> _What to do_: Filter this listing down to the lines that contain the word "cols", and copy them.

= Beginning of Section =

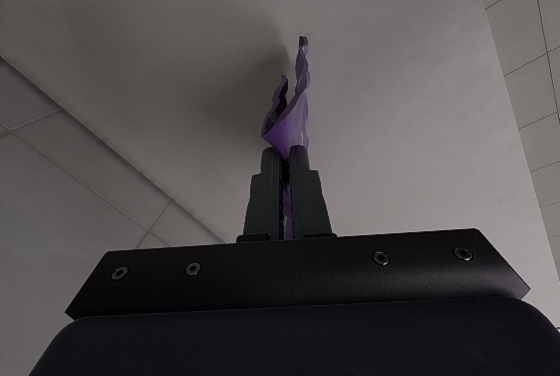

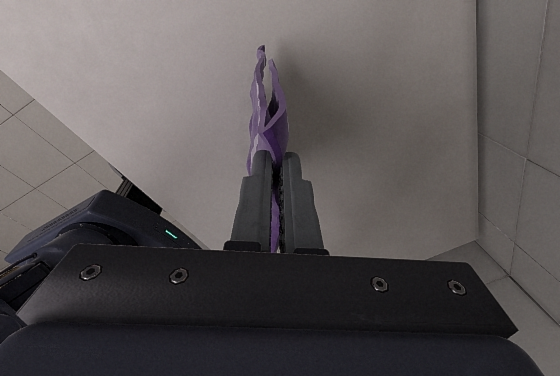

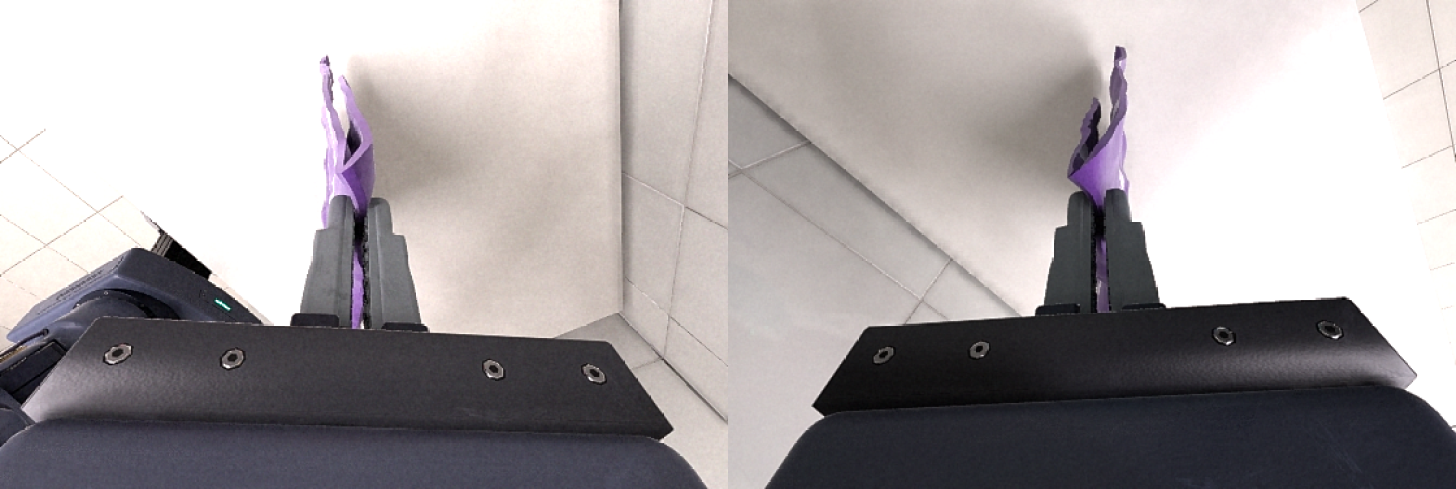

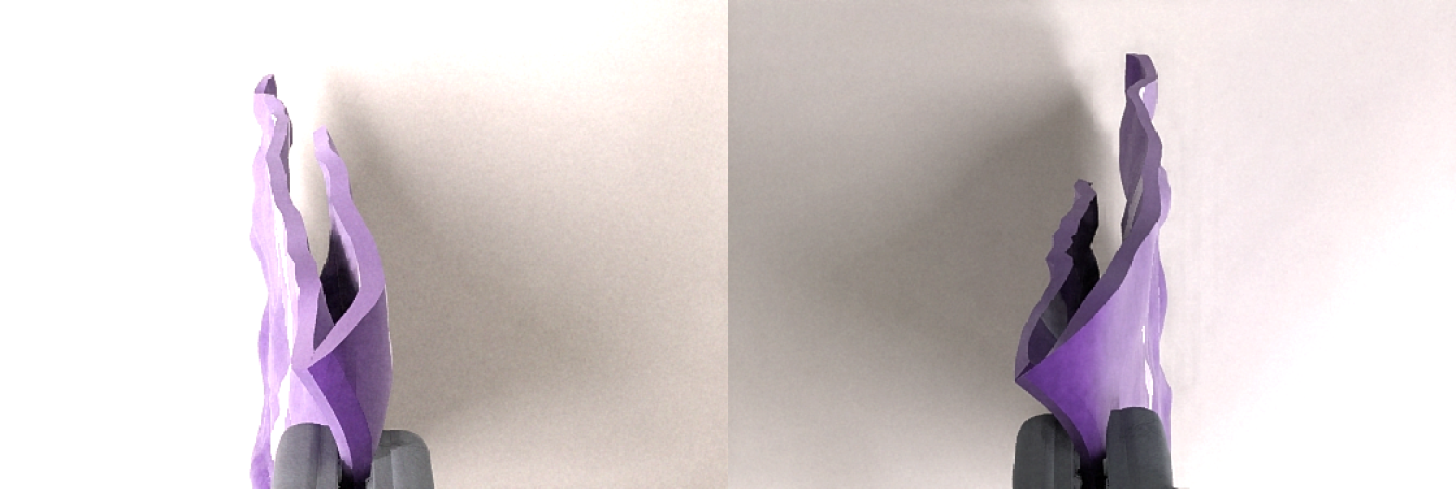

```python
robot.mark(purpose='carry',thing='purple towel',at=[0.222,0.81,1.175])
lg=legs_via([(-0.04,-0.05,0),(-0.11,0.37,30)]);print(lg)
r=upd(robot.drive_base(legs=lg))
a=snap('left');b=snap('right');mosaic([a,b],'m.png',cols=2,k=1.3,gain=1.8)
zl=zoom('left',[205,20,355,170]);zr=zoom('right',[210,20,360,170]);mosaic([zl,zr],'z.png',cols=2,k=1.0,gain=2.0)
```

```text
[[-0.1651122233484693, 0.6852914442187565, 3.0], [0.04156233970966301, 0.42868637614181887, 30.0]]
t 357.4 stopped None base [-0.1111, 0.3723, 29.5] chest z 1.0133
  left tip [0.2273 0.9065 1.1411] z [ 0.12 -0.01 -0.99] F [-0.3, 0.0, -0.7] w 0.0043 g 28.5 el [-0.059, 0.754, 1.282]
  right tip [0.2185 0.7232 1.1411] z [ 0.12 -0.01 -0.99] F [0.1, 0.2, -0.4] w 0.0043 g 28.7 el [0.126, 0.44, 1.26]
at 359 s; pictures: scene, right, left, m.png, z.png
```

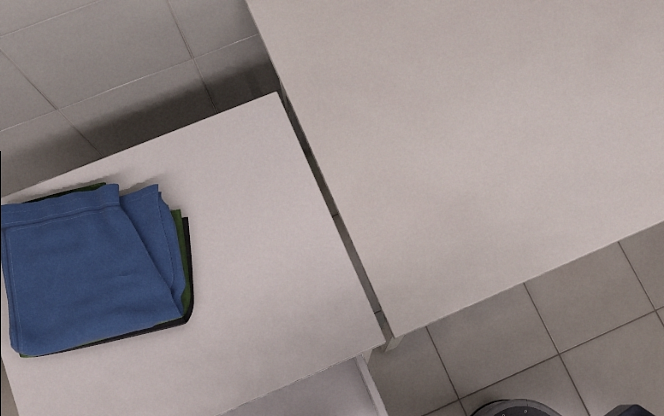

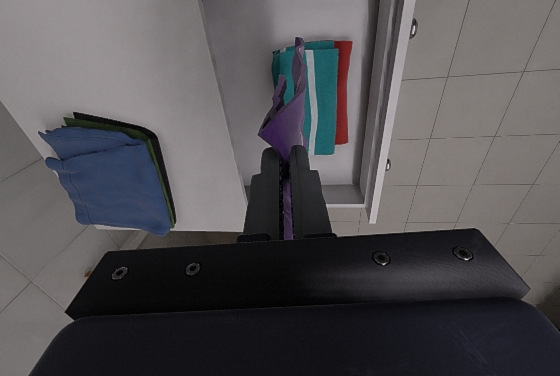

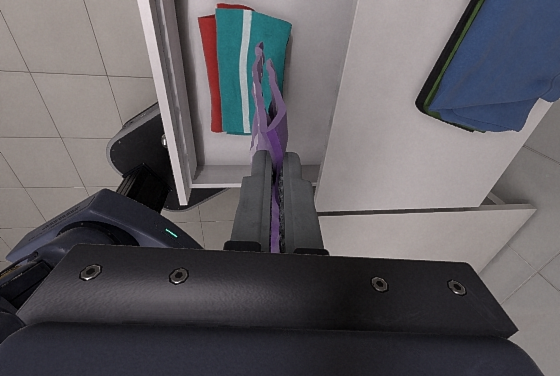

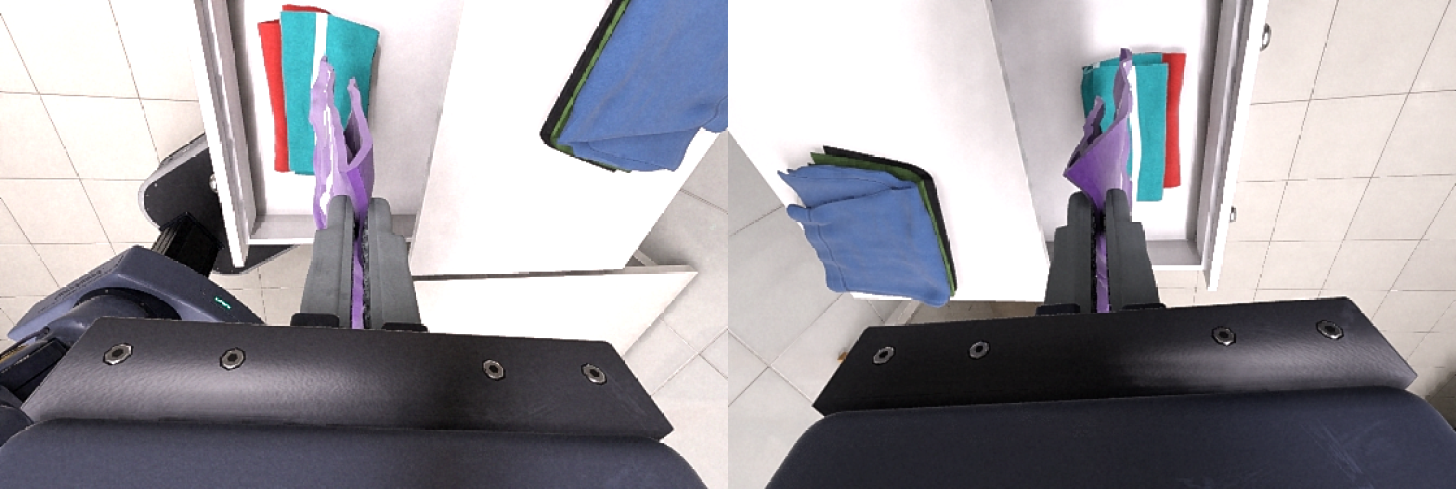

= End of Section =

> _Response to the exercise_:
a=snap('left');b=snap('right');mosaic([a,b],'m.png',cols=2,k=1.3,gain=1.8)
zl=zoom('left',[205,20,355,170]);zr=zoom('right',[210,20,360,170]);mosaic([zl,zr],'z.png',cols=2,k=1.0,gain=2.0)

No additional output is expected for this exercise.